Mouvement et mutation des néo-CAPESiens

5 Juillet 2017

L'assemblée de Corse était appelée à se prononcer sur une motion déposée par son Président concernant les jeunes enseignants. Le temps imparti dans ce cadre étant limité l'intervention n'a pu être prononcée en totalité. Vous pouvez la lire ci-dessous dans son intégralité.

Intervention rédigée avec Charles Casabianca syndicaliste FSU

Notre opposition au cadre normatif spécifique est connue pour une raison simple qui, sans entrer dans une longue explication, consiste à défendre le principe d’unicité de l’Education Nationale comme l’affirmation inscrite au préambule de la Constitution de 1958 spécifiant que « l'organisation de l'enseignement public gratuit et laïc à tous les degrés est un devoir de l'État la nation garantit l'égal accès de l'enfant et de l'adulte à la formation professionnelle et à la culture ».

Néanmoins sur l’aspect précis de la motion et de la difficulté qui nous a été exposée hier par les jeunes CAPESiens nous pensons que la mise en place de ce cadre normatif spécifique rendrait par la force des choses le concours de recrutement régional au lieu de national et par conséquent inopérant au regard de cette difficulté.

Les étudiants qui se destinent aux métiers de l’éducation seraient en effet obligés, pour intégrer l’Éducation nationale, de passer leur concours sur le continent rendant de fait leur chance de retour en Corse quasiment nulle, puisque les postes offerts seraient ouverts au niveau national. Il suffit de voir les difficultés que rencontrent les enseignants du primaire, originaires de Corse, qui souhaitent revenir.

Concernant la mise en place d’un barème spécifique, il nous semble important de souligner que seuls le STC et l’APC souhaitent « la mise en place d’un barème prenant en compte de manière significative les critères liés aux Centres d’Intérêts Matériels et Moraux, de scolarité et linguistique de ces néo-capésiens ». Par conséquent, il n’y a pas unanimité sur ce point.

Pour ce qui est de l’attribution éventuelle de points supplémentaires à un enseignant au titre de l’attachement ou de l’origine, force est de constater que cette mesure serait totalement inopérante en l’absence, en Corse, de support ou de postes budgétaires permettant de l’accueillir. Cet enseignant, même surcoté au barème, serait donc contraint de partir dans une autre académie susceptible de l’accueillir.

Voilà pourquoi, les mesures spécifiques ne sont pas obligatoirement satisfaisantes. La mise en place du mouvement « spécifique corse » pour les filières bilingues en atteste : sur les 5 postes mis au mouvement lors de la phase inter-académique, seuls 3 candidatures ou demandes ont été enregistrées et donc deux postes non pas été pourvus.

Sur ce plan nous partageons la proposition de la FSU, consistant à lever le blocage sur le barème (1) « vœux unique corse » pour le rendre progressif dès la 3ème année avec une augmentation de 200 points. Cela faciliterait un retour ou une nomination dans le cadre du mouvement national du demandeur issu de notre académie.

Afin de ne plus gonfler artificiellement le ratio « enseignants/nombre d’élèves », il faudrait également ne plus comptabiliser les enseignants mis à disposition de l’Université dans les postes et effectifs du second degré. L’intégration de ces personnels dans le second degré permet au ministère d’afficher des sureffectifs d’enseignants dans le second degré alors que cela ne correspond pas à la réalité.
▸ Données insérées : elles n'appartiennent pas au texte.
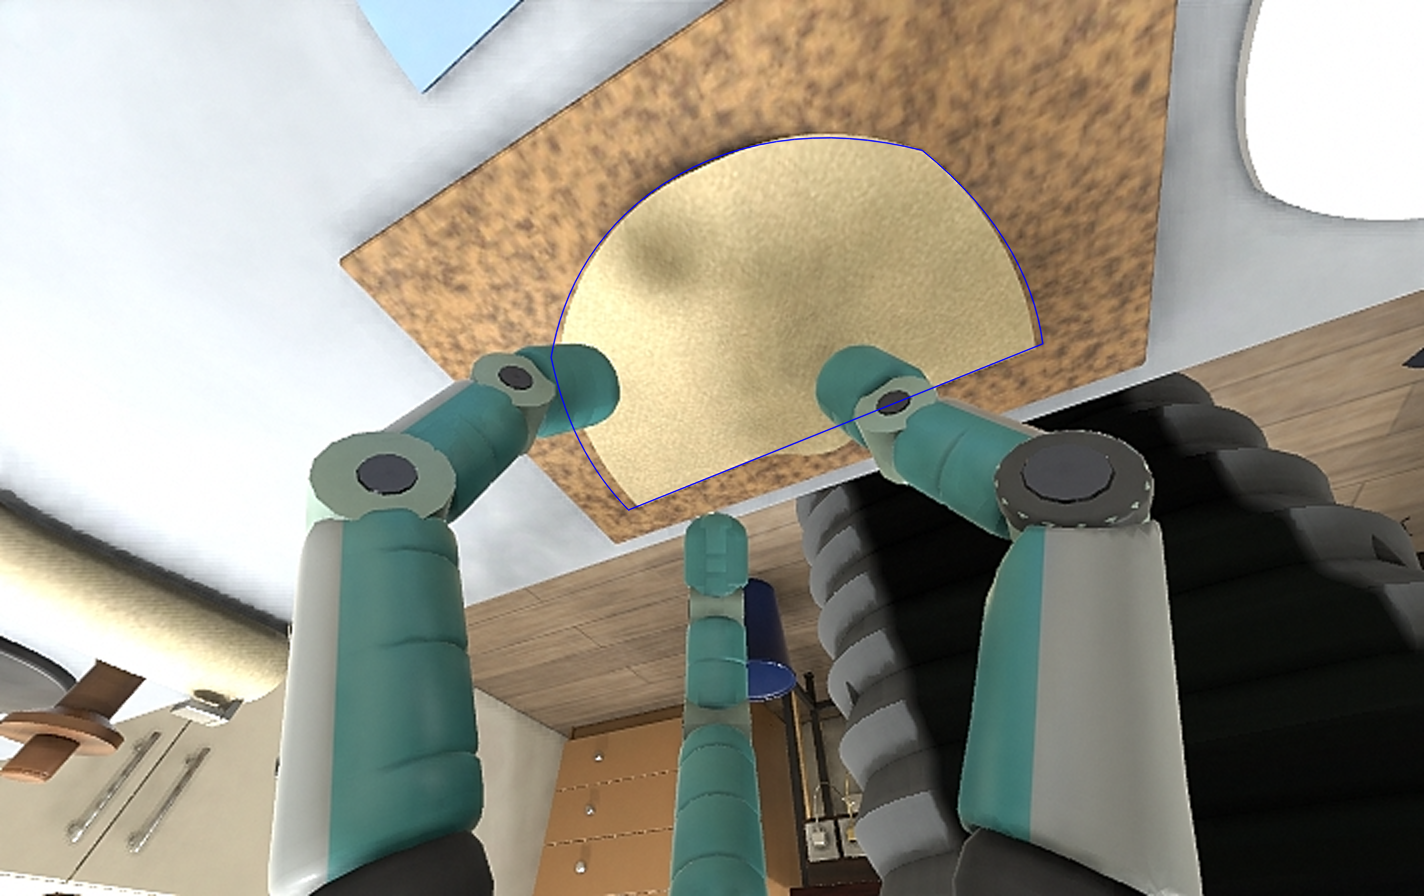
De même, il serait plus juste, dans le cadre de la spécificité de l’apprentissage généralisé de la langue corse de ne pas comptabiliser dans les ratios les postes de LCC (environ 150) et de favoriser une ouverture plus large sur les autres disciplines.

S’ajoute la nécessité de tenir compte non pas des vacataires, terme échu, mais des contractuels qui aspirent eux aussi, dans le cadre des concours internes, à intégrer l’Education nationale. Cela a été rendu possible pour de nombreux contractuels qui avaient 15 ans d’ancienneté et ont pu demeurer en Corse au bénéfice de la résorption de la précarité.

Dans cet esprit, nous proposons que les blocs de moyens horaires (ou BMP) équivalents à 18 h soient transformés en postes ou supports réservés aux lauréats des concours internes ou externes. Cela permettrait de les intégrer sous la forme du modèle d’ATP (affectation à titre provisoire) et de les maintenir dans l’académie y compris en l’absence de barème suffisant lors du mouvement inter-académique.

Par conséquent, la question qui se pose est la suivante : faut-il permettre d’intégrer l’Éducation nationale dans le cadre des postes mis au concours nationalement ou au contraire réclamer un recrutement par concours régional et prendre le risque, dans une académie sur-dotée selon le ministère, de voir les postes proposés en Corse réduits à un nombre dérisoire privant ainsi les jeunes corses d’intégrer le Service Public d’Education ?

Pour mémoire, toutes les formations ne sont pas proposées par l’université de Corté et son ESPE. Ainsi, dans le domaine technique et technologique de nombreux étudiants corses sont contraints d’intégrer ces filières sur le continent. Ainsi de nombreux enseignants ne répondraient plus aux critères.

Aujourd’hui, il existe de grosses difficultés dans ces disciplines, dites techniques, à pourvoir les postes. Aussi, ceux-ci sont assurés par des contractuels, sans M2 (Bac+5) et souvent du niveau baccalauréat. Grâce aux actions syndicales et la mise en place de plan de formations, de concours réservés ou internes, ces contractuels peuvent espérer sortir de la précarité et intégrer l’Education nationale.

Une étude prospective sur l’ouverture des postes est nécessaire et un bilan doit être fourni sur le taux de réussite aux concours des étudiants ou contractuels corses. Il serait également souhaitable que soit transmis le temps moyen pour « un retour en corse » suite à la réussite aux divers concours.

Au regard du vivier de contractuels du rectorat qui n’est guère fourni, voire vide dans de nombreuses disciplines, il faut effectivement s’interroger sur le fait qu’un faible nombre d’étudiants de Corte se destinent au métier d’enseignant dans les disciplines comme : les mathématiques, les SVT, la physique chimie, les lettres modernes, l’histoire géographie, les lettres classiques, l’éducation musicale, les arts plastiques, les arts appliqués etc.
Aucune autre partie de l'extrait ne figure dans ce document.